Tribunal Administratif de Dijon — Décision N° TA21-2201725

jeudi 28 juillet 2022

JuridictionTribunal Administratif de Dijon
SectionTribunal Administratif de Dijon
N° DossierTA21-2201725
TypeDécision
RecoursExcès de pouvoir
PublicationC
Avocat requérantHABIB EGLANTINE

Texte intégral

Vu la procédure suivante :

I- Par une requête enregistrée le 4 juillet 2022 sous le n° 2201725, Mme C F, représentée par Me Habib, demande au juge des référés :

1°) de suspendre la décision du 31 mai 2022 par laquelle la directrice académique des services de l'éducation nationale de la Côte-d'Or a refusé de lui accorder l'autorisation d'instruire en famille son fils A au titre de l'année 2022-2023 ;

2°) de mettre à la charge de l'État une somme de 1 500 euros au titre de l'article

L. 761-l du code de justice administrative.

Elle soutient que :

- elle a exercé le recours administratif préalable obligatoire ;

- l'urgence est constituée dès lors que l'enfant ne pourra pas suivre la scolarité prévue par ses parents ;

- il existe un doute sérieux quant à la légalité de la décision ; la décision est entachée d'un défaut de motivation ; elle est entachée d'une erreur de droit et d'une erreur d'appréciation.

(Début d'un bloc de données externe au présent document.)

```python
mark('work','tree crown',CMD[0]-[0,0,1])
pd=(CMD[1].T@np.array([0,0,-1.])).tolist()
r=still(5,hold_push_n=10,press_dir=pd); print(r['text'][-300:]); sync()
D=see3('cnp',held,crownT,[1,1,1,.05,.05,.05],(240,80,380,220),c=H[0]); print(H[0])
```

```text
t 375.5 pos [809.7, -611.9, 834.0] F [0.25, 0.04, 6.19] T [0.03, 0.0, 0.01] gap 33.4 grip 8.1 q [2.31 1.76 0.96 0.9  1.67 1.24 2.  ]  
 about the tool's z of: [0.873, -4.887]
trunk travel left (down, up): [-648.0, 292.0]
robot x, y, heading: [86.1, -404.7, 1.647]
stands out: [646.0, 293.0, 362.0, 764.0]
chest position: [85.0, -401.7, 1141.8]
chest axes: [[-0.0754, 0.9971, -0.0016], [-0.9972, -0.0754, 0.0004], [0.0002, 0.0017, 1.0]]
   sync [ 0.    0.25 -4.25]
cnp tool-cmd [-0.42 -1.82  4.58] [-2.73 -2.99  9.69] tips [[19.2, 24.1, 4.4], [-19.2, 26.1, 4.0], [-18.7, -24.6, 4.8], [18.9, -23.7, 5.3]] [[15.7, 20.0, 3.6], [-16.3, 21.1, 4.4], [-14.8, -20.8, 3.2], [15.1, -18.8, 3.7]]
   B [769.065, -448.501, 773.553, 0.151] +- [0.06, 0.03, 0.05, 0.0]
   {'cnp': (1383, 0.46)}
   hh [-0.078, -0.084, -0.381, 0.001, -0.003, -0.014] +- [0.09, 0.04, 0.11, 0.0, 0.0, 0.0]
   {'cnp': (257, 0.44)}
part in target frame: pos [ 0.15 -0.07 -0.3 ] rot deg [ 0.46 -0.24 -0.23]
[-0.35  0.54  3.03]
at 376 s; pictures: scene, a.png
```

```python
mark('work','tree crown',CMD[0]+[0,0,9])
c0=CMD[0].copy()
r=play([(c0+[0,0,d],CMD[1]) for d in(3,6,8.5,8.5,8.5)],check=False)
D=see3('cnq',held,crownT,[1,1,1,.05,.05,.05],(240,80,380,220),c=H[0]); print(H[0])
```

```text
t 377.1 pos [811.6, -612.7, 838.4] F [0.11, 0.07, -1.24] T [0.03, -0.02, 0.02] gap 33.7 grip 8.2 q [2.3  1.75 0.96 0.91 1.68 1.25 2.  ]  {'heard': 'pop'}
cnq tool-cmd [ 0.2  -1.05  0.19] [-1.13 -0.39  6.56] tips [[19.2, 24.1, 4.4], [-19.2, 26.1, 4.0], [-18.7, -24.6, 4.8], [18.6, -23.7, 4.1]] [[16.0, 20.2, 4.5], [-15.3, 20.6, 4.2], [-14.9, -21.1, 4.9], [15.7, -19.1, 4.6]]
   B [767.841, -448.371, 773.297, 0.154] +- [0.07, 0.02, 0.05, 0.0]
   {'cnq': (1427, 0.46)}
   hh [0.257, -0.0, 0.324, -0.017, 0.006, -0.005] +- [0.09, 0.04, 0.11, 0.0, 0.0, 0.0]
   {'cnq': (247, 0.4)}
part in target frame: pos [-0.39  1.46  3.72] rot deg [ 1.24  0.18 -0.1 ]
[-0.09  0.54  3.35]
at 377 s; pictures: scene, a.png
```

Par mémoire en défense, enregistré le 15 juillet 2022, le recteur de l'académie de Dijon conclut au rejet de la requête.

Il soutient que :

- la requête est irrecevable, dès lors que la décision prise sur RAPO s'est substituée à la décision attaquée, et que le requérante n'a pas présenté de requête au fond contre cette seconde décision ;

- la condition d'urgence n'est pas satisfaite et qu'il n'existe aucun doute sérieux quant à la légalité de la décision contestée.

II- Par une requête enregistrée le 20 juillet 2022 sous le n° 2201909, Mme C F, représentée par Me Habib, demande au juge des référés :

1°) de suspendre la décision 4 juillet 2022 par laquelle la commission de recours relative aux demandes d'autorisation d'instruction dans la famille de l'académie de Dijon a rejeté son recours administratif préalable obligatoire et confirmé le refus d'autoriser l'instruction en famille de son fils A au titre de l'année 2022-2023 ;

2°) d'enjoindre au recteur de l'académie de Dijon d'autoriser l'instruction en famille pour son fils A ;

3°) de mettre à la charge de l'État une somme de 1 500 euros au titre de l'article

L. 761-l du code de justice administrative.

Elle soutient que :

- l'urgence est constituée dès lors que l'enfant ne pourra pas suivre la scolarité prévue par ses parents ;

- il existe un doute sérieux quant à la légalité de la décision ; la décision est entachée d'un défaut de motivation ; elle est entachée d'une erreur de droit et d'une erreur d'appréciation.

Vu :

- les autres pièces des dossiers ;

- les requêtes enregistrées sous les n° 2201726 et 2201910.

Vu :

- le code de l'éducation ;

- la loi n° 2021-1109 du 24 août 2021 confortant le respect des principes de la République ;

- le code de justice administrative.

Le président du tribunal a désigné Mme Desseix, première conseillère, pour statuer sur les demandes de référé.

Les parties ont été régulièrement averties du jour de l'audience du 21 juillet 2022 à 10 heures.

Ont été entendus au cours de l'audience publique tenue en présence de M. Testori, greffier d'audience :

- le rapport de Mme Desseix, juge des référés ;

- les observations de Me Habib, représentant Mme F, qui reprend et développe les moyens de sa requête,

- et les observations de M. E, représentant le recteur de l'académie de Dijon qui a repris les faits, moyens et conclusions exposés dans ses écritures.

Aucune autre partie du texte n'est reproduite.